The "interests" described by Small, generically at least, are identical with the bona or goods described by St. Thomas. The resemblances and differences will be seen by a comparison of the two systems of classification.

THE HEALTH INTEREST.-Professor Small's understanding of the health interest will appear from the following: "The primary interest of every man, as of every animal, is in sheer keeping alive." "A universal form of the primary interest is the food interest." (196.) "Again, the food interest is merely foremost in a group of interests that are in the most intimate sense peculiar to the body, the animal part of them." "In this group the sex interest is usually made coordinate with the food interest." (197.) "I venture to call all the other positive types of bodily interests by the general name 'the workinterests.' . . . I mean by it all the impulses to physical activity for its own sake. I mean the impulses to physical prowess and skill, that vary from the pranks of childhood to the systematized trial of skill among athletics." The explanation is summarized as follows: "The three species of interest which I call food, sex, and work make up one genus of human interest to which I give the name the health interest.

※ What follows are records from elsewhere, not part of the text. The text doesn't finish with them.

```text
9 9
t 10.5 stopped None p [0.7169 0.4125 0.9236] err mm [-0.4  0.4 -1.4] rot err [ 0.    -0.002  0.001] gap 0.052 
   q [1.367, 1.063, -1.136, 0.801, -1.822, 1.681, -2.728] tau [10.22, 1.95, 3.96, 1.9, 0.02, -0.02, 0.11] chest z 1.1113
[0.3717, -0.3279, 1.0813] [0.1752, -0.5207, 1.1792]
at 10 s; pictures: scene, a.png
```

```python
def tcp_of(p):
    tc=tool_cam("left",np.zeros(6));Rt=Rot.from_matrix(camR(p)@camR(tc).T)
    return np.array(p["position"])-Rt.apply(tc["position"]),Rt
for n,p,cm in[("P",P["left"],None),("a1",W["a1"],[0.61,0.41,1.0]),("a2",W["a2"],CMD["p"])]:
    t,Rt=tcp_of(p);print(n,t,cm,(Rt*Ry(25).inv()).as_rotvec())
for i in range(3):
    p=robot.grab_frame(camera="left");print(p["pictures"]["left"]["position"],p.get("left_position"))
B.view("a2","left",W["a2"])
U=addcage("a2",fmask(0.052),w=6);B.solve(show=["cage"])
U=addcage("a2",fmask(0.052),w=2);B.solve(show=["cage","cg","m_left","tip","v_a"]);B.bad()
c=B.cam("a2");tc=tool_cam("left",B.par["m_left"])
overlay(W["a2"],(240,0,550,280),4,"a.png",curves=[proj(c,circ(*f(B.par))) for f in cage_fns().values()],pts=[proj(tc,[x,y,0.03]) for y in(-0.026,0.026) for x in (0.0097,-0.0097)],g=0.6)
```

By this phrase I mean all the human

desires that have their center in exercise and enjoyment of the powers of the body." (197.)

There is an interesting agreement between the bona corporis of St. Thomas and the health interests thus described by Professor Small. Self-preservation is the first law of nature. Corresponding to the food, sex and work interests as phases of the health interest in Professor Small's classification we find enumerated by St. Thomas among the goods of the body, food, sex, health, beauty, strength, activity, integrity. The following indications facilitate the comparison: Con. Gen. 3, c. 32; ibid., c. 33; 2-2ae, Q. 65, ad. 3.

THE WEALTH INTEREST.-Dr. Small describes this interest as follows: "We recognize, alongside of health, this second factor which enters into complete personal realization, viz., that lordship over things which is founded upon direct mastery of natural forces." (454.) "Lordship over things in this sense is an essential social function." (455.) Dr. Small recognizes the great range of unlike motives which may inspire the quest of wealth. "The fact that most of the things deemed desirable in highly developed society are to be accomplished only with the aid of wealth, obscures more than it reveals the intimate nature of the wealth desire proper." (450.) Our author understands by lordship over things the conquest of nature and its subjection to human uses. It is the wealth interest as understood by economic science distinct from the popular identification of money with wealth. "It is part of complete human personality to exercise lordship over things." (451.) "Real wealth is not appreciated by men who know nothing intimately of the difficulties of creating wealth. Wealth as the measure and as the realization of man's mastery over things is neither too highly nor too generally valued in our civilization. Wealth as the mere accumulation of things that others have mastered is both too highly and too generally valued." (454.)